HuggingGPT dari Microsoft Research, misalnya, mengatur model-model khusus untuk tugas-tugas yang berbeda di bawah model bahasa pusat. Menjadi siap untuk mengubah model untuk tugas-tugas yang berbeda memerlukan pembangunan perangkat lunak yang fleksibel yang tidak dikodekan ke model tunggal atau penyedia. Fleksibilitas bawaan ini memungkinkan perusahaan dengan mudah beralih dan mengubah model berdasarkan hasil evaluasi. Meskipun hal ini mungkin terdengar seperti banyak kerja pengembangan tambahan, ada sejumlah alat yang tersedia, seperti LangChain, LlamaIndex, dan Pydantic AI, yang dapat menyederhanakan proses ini.

MEMBACA  Roomba terbaru dari iRobot membersihkan pel mop-nya sendiri

Mengubah pengujian model menjadi budaya evaluasi dan pemantauan berkelanjutan. Saat teknologi berkembang, penilaian berkelanjutan memastikan solusi AI tetap optimal sambil tetap selaras dengan tujuan bisnis. Sama seperti tim rekayasa perangkat lunak menerapkan integrasi berkelanjutan dan pengujian regresi untuk menangkap bug dan mencegah penurunan kinerja dalam kode tradisional, sistem AI memerlukan evaluasi reguler terhadap benchmark bisnis-spesifik. Mirip dengan praktik farmakovigilans di antara pengguna obat-obatan baru, umpan balik dari pengguna LLM dan pemangku kepentingan yang terpengaruh juga perlu terus-menerus dikumpulkan dan dianalisis untuk memastikan AI “berperilaku seperti yang diharapkan” dan tidak menyimpang dari target kinerjanya yang dimaksudkan.

Jenis kerangka evaluasi yang dibuat khusus ini memupuk budaya eksperimen dan pengambilan keputusan berbasis data. Hal ini juga menegaskan mantra baru dan penting: AI dapat digunakan untuk eksekusi, tetapi manusia yang mengendalikan dan harus mengatur AI.

Kesimpulan

Bagi para pemimpin bisnis, jalan menuju kesuksesan AI bukanlah dengan mengejar juara benchmark terbaru tetapi dengan mengembangkan kerangka evaluasi untuk tujuan bisnis spesifik Anda. Pikirkan pendekatan ini sebagai “leaderboard untuk setiap pengguna,” seperti yang disarankan oleh sebuah makalah Stanford. Nilai sejati dari implementasi AI datang dari tiga tindakan kunci: menetapkan metrik yang langsung mengukur kesuksesan dalam konteks bisnis Anda; mengimplementasikan pengujian yang statistik yang kuat dalam situasi realistis menggunakan data dan konteks Anda yang sebenarnya; dan memupuk budaya pemantauan, evaluasi, dan eksperimen yang berkelanjutan yang mengandalkan alat otomatis dan keahlian manusia untuk menilai keseimbangan antar model.

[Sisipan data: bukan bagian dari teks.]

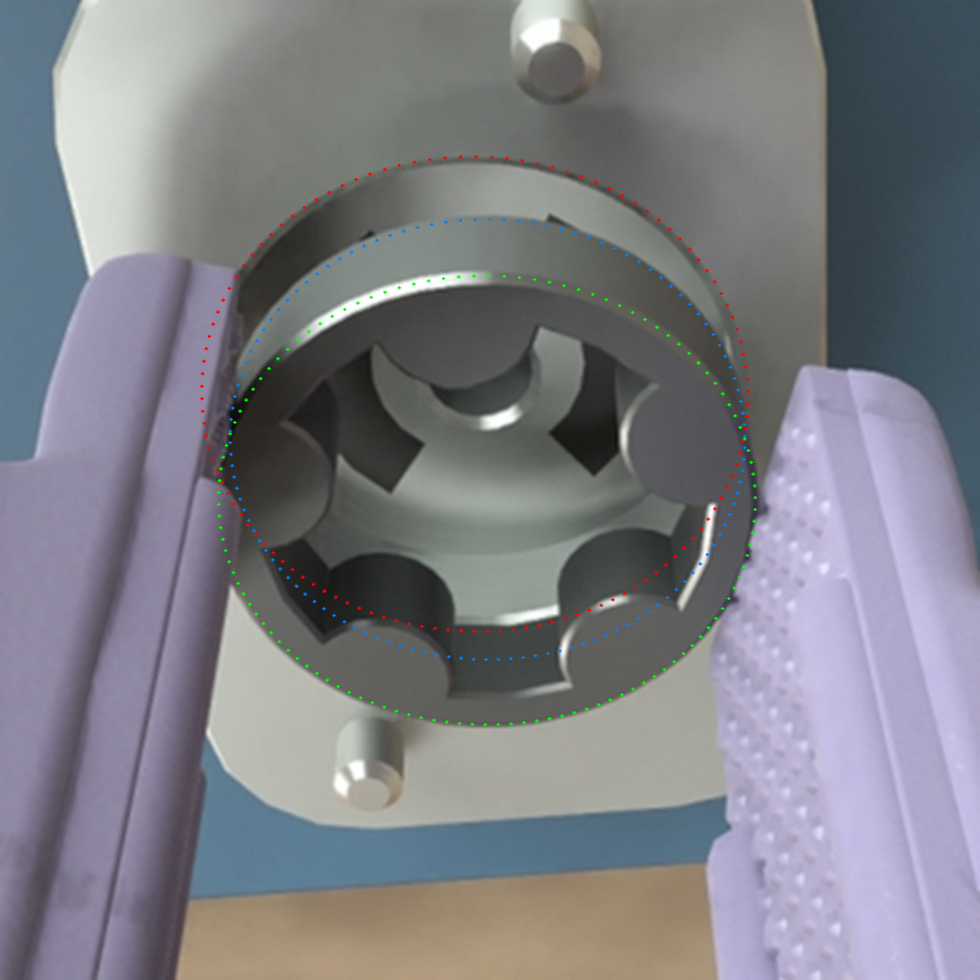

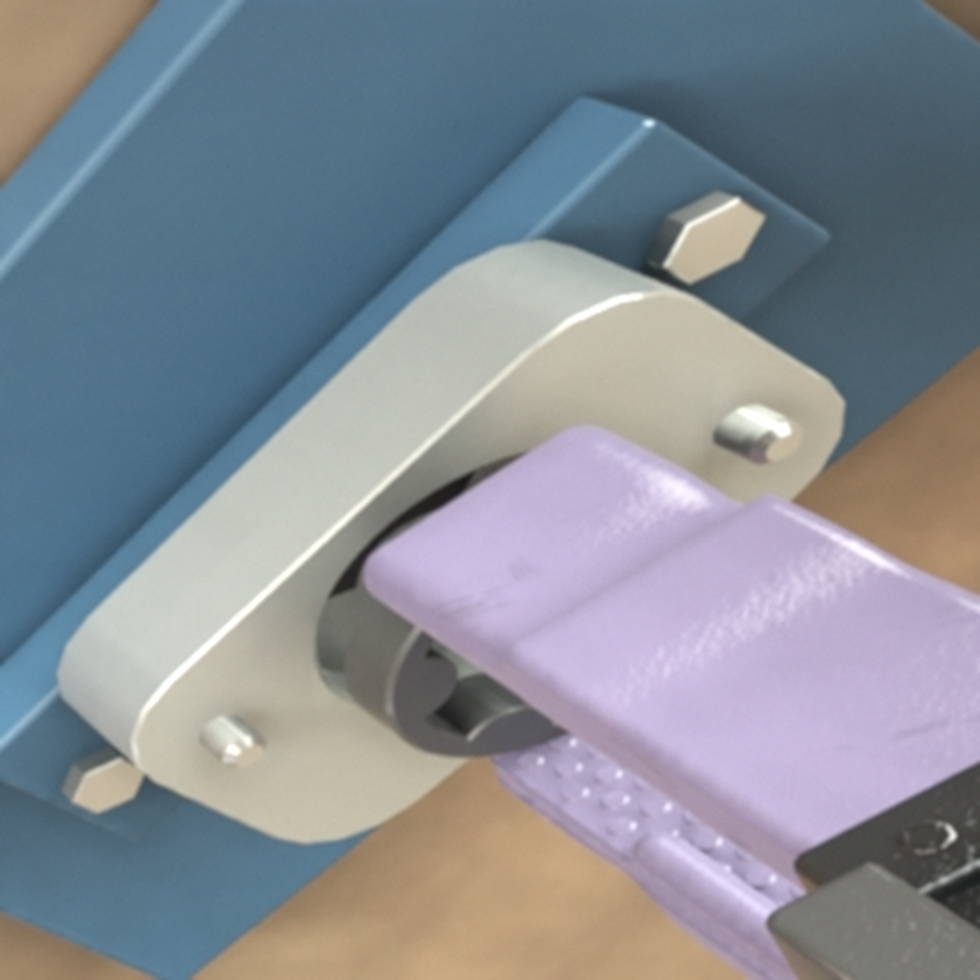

Dengan mengikuti pendekatan ini, para eksekutif akan dapat mengidentifikasi solusi yang dioptimalkan untuk kebutuhan khusus mereka tanpa membayar harga premium untuk “model terbaik”. Melakukan hal ini akan diharapkan dapat membantu mengarahkan industri pengembangan model dari mengejar peningkatan marginal pada metrik yang sama – jatuh ke dalam hukum Goodhart dengan kemampuan yang berguna terbatas untuk bisnis – dan sebaliknya membebaskan mereka untuk menjelajahi jalur inovasi baru dan terobosan AI berikutnya.

Baca kolom Fortune lainnya oleh François Candelon.

Francois Candelon adalah mitra di perusahaan ekuitas swasta Seven2 dan mantan direktur global BCG Henderson Institute.

Theodoros Evgeniou adalah seorang profesor di INSEAD dan salah satu pendiri perusahaan kepercayaan dan keamanan Tremau.

Max Struever adalah insinyur utama di BCG-X dan duta besar di BCG Henderson Institute.

David Zuluaga Martínez adalah mitra di Boston Consulting Group dan duta besar di BCG Henderson Institute.

Beberapa perusahaan yang disebutkan dalam kolom ini adalah klien masa lalu atau saat ini dari tempat kerja penulis.